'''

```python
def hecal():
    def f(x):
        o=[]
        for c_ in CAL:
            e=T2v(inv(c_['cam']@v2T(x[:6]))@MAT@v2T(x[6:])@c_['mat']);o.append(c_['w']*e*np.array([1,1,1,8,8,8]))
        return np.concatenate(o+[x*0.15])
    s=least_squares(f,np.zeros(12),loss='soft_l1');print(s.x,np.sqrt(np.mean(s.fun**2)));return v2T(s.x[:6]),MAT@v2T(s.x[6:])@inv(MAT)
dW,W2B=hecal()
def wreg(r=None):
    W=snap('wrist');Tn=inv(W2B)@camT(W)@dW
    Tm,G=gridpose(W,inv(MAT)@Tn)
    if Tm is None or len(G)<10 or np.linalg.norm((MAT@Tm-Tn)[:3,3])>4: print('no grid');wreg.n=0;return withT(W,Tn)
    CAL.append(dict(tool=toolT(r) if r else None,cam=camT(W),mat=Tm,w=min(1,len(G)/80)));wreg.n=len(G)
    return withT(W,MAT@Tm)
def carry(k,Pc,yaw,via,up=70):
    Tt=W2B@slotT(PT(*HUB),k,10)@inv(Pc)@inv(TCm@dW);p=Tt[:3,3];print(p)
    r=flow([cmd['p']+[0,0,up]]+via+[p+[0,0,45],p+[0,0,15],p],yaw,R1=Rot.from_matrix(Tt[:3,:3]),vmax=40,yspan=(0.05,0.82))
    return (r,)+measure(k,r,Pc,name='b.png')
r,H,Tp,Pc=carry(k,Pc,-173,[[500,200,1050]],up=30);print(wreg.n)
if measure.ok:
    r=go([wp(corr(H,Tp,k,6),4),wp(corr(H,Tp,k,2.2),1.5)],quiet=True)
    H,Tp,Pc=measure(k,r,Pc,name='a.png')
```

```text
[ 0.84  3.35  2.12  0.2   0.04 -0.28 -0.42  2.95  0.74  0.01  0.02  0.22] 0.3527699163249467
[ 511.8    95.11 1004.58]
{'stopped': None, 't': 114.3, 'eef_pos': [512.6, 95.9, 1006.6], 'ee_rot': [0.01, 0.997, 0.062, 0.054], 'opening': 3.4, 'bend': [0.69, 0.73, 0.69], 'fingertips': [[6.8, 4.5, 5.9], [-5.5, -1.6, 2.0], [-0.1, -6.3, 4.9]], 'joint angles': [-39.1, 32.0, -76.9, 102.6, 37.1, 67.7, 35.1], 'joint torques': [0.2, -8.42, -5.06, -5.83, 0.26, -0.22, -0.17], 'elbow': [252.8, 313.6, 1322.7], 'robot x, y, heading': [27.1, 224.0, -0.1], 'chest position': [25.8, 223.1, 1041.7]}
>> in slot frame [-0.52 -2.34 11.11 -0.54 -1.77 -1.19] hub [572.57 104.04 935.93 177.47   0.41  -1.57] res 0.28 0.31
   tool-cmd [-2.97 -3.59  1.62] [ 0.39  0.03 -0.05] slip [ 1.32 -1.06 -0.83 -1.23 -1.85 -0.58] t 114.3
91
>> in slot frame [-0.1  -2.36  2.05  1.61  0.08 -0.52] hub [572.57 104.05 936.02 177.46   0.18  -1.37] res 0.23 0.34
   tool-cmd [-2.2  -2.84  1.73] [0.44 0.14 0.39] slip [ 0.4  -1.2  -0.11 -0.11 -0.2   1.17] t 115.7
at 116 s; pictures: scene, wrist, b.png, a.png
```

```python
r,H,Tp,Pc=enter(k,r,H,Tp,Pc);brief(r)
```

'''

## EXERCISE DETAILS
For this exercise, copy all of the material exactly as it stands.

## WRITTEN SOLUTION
```python
def hecal():
    def f(x):
        o=[]
        for c_ in CAL:
            e=T2v(inv(c_['cam']@v2T(x[:6]))@MAT@v2T(x[6:])@c_['mat']);o.append(c_['w']*e*np.array([1,1,1,8,8,8]))
        return np.concatenate(o+[x*0.15])
    s=least_squares(f,np.zeros(12),loss='soft_l1');print(s.x,np.sqrt(np.mean(s.fun**2)));return v2T(s.x[:6]),MAT@v2T(s.x[6:])@inv(MAT)
dW,W2B=hecal()
def wreg(r=None):
    W=snap('wrist');Tn=inv(W2B)@camT(W)@dW
    Tm,G=gridpose(W,inv(MAT)@Tn)
    if Tm is None or len(G)<10 or np.linalg.norm((MAT@Tm-Tn)[:3,3])>4: print('no grid');wreg.n=0;return withT(W,Tn)
    CAL.append(dict(tool=toolT(r) if r else None,cam=camT(W),mat=Tm,w=min(1,len(G)/80)));wreg.n=len(G)
    return withT(W,MAT@Tm)
def carry(k,Pc,yaw,via,up=70):
    Tt=W2B@slotT(PT(*HUB),k,10)@inv(Pc)@inv(TCm@dW);p=Tt[:3,3];print(p)
    r=flow([cmd['p']+[0,0,up]]+via+[p+[0,0,45],p+[0,0,15],p],yaw,R1=Rot.from_matrix(Tt[:3,:3]),vmax=40,yspan=(0.05,0.82))
    return (r,)+measure(k,r,Pc,name='b.png')
r,H,Tp,Pc=carry(k,Pc,-173,[[500,200,1050]],up=30);print(wreg.n)
if measure.ok:
    r=go([wp(corr(H,Tp,k,6),4),wp(corr(H,Tp,k,2.2),1.5)],quiet=True)
    H,Tp,Pc=measure(k,r,Pc,name='a.png')
```

```text
[ 0.84  3.35  2.12  0.2   0.04 -0.28 -0.42  2.95  0.74  0.01  0.02  0.22] 0.3527699163249467
[ 511.8    95.11 1004.58]
{'stopped': None, 't': 114.3, 'eef_pos': [512.6, 95.9, 1006.6], 'ee_rot': [0.01, 0.997, 0.062, 0.054], 'opening': 3.4, 'bend': [0.69, 0.73, 0.69], 'fingertips': [[6.8, 4.5, 5.9], [-5.5, -1.6, 2.0], [-0.1, -6.3, 4.9]], 'joint angles': [-39.1, 32.0, -76.9, 102.6, 37.1, 67.7, 35.1], 'joint torques': [0.2, -8.42, -5.06, -5.83, 0.26, -0.22, -0.17], 'elbow': [252.8, 313.6, 1322.7], 'robot x, y, heading': [27.1, 224.0, -0.1], 'chest position': [25.8, 223.1, 1041.7]}
>> in slot frame [-0.52 -2.34 11.11 -0.54 -1.77 -1.19] hub [572.57 104.04 935.93 177.47   0.41  -1.57] res 0.28 0.31
   tool-cmd [-2.97 -3.59  1.62] [ 0.39  0.03 -0.05] slip [ 1.32 -1.06 -0.83 -1.23 -1.85 -0.58] t 114.3
91
>> in slot frame [-0.1  -2.36  2.05  1.61  0.08 -0.52] hub [572.57 104.05 936.02 177.46   0.18  -1.37] res 0.23 0.34
   tool-cmd [-2.2  -2.84  1.73] [0.44 0.14 0.39] slip [ 0.4  -1.2  -0.11 -0.11 -0.2   1.17] t 115.7
at 116 s; pictures: scene, wrist, b.png, a.png
```

```python
r,H,Tp,Pc=enter(k,r,H,Tp,Pc);brief(r)
```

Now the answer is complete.